Skip Intro
I was just thinking how a little button on the beginning of a binge show says so much about our communication world today.
We are all talking about shorter copy, shorter videos, shorter presentations, shorter books, shorter podcasts … It seems like we all want shorter, until we must write a speech, do a video or write a blog. Shorter is better as long as it is everything I’m reading, not my own work. Right?
So I was thinking about this while I was binge-watching “For All Mankind” on Apple TV+. It’s a great series and renewed for a third season. Highly recommend it. 5 stars. “Hi, Bob,” to all the fans out there.
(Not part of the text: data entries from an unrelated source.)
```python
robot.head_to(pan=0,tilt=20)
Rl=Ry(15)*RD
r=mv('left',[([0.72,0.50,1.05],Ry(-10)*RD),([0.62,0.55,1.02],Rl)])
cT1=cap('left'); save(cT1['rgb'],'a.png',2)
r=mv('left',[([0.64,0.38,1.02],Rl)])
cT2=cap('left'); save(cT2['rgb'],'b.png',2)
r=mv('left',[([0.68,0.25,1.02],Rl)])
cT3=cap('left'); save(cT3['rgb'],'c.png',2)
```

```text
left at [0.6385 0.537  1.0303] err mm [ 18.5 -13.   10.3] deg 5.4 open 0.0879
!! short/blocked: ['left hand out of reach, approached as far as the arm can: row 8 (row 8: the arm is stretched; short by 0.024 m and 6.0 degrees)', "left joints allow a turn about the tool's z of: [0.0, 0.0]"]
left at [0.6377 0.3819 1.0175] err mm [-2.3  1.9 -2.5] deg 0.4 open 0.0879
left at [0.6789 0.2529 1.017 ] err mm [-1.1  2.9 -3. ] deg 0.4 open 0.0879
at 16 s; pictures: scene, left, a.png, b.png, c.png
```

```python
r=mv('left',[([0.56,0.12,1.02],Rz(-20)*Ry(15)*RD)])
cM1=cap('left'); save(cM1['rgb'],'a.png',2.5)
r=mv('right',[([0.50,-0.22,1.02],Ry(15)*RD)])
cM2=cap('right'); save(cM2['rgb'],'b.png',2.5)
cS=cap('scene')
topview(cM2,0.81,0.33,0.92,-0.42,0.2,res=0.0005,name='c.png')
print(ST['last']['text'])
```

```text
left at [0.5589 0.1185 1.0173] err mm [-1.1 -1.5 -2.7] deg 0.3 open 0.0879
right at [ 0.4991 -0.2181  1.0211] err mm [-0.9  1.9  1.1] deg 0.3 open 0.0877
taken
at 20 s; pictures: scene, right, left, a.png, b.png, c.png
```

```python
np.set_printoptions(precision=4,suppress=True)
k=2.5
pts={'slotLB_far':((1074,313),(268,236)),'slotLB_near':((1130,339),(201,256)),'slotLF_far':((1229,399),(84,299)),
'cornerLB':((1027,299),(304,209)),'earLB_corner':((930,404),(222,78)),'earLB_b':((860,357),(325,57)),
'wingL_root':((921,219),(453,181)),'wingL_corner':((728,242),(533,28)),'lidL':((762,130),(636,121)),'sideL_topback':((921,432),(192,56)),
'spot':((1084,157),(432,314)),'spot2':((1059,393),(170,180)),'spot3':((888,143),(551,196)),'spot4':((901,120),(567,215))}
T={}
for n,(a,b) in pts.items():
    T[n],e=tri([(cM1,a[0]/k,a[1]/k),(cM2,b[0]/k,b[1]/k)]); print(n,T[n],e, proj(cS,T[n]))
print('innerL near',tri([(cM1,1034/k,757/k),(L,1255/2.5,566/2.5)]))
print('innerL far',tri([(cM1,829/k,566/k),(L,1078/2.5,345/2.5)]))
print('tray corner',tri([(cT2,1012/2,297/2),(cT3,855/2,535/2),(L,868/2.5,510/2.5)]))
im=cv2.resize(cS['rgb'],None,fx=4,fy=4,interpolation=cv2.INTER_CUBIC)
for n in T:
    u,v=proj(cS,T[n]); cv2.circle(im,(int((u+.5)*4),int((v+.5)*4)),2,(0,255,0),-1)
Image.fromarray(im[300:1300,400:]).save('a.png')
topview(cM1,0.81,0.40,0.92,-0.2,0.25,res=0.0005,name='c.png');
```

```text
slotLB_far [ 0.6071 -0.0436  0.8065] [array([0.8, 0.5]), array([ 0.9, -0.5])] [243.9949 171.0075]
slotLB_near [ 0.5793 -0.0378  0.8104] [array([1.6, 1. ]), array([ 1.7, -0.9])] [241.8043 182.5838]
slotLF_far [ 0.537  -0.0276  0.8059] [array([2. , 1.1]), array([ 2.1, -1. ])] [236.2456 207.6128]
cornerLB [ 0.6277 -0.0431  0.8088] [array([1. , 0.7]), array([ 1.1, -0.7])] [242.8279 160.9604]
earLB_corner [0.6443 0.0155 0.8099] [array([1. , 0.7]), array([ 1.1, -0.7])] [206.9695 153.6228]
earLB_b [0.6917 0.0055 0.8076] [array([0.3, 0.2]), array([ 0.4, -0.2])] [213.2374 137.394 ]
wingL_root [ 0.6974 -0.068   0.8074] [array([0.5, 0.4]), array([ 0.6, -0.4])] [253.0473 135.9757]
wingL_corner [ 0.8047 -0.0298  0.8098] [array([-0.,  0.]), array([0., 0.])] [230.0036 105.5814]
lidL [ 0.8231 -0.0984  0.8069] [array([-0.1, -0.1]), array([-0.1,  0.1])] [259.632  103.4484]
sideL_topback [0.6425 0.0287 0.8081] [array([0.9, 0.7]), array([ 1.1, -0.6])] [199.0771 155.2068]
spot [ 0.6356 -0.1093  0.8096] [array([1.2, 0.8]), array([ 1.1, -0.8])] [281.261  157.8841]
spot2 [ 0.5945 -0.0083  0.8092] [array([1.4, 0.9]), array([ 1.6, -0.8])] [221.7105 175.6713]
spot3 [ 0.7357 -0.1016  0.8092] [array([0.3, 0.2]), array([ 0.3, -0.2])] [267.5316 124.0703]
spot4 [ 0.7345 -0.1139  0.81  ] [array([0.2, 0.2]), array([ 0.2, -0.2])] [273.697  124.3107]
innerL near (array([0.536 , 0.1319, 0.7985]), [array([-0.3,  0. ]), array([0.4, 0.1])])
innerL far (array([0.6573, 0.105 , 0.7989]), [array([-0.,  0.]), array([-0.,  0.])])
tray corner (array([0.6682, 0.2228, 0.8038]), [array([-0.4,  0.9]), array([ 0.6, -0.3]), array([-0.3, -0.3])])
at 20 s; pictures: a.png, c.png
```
I noticed at the beginning of the show there was a SKIP INTRO button. We all know that people have no patience for credits at the end of a movie — no matter how the movie industry has tried to keep content mixed with the credits to keep us in our seats. Yet this is allowing me to skip the intro as well. And so I skipped. All that money spent on music, design and video, and I just skipped it. What a world.
I was listening to my favorite economist in a podcast the other day and he asked a lot of opening questions that had nothing at all to do with the topic of the podcast, and I found myself wanting to “skip intro.” Instead, I just skipped the podcast altogether. I didn’t need all that intro bun, just give me the meat.
SKIP INTRO means leave all the superlatives until the end of the show. Think of the long intros you must endure while someone introduces a speaker. Some are interesting, but most should just be skipped.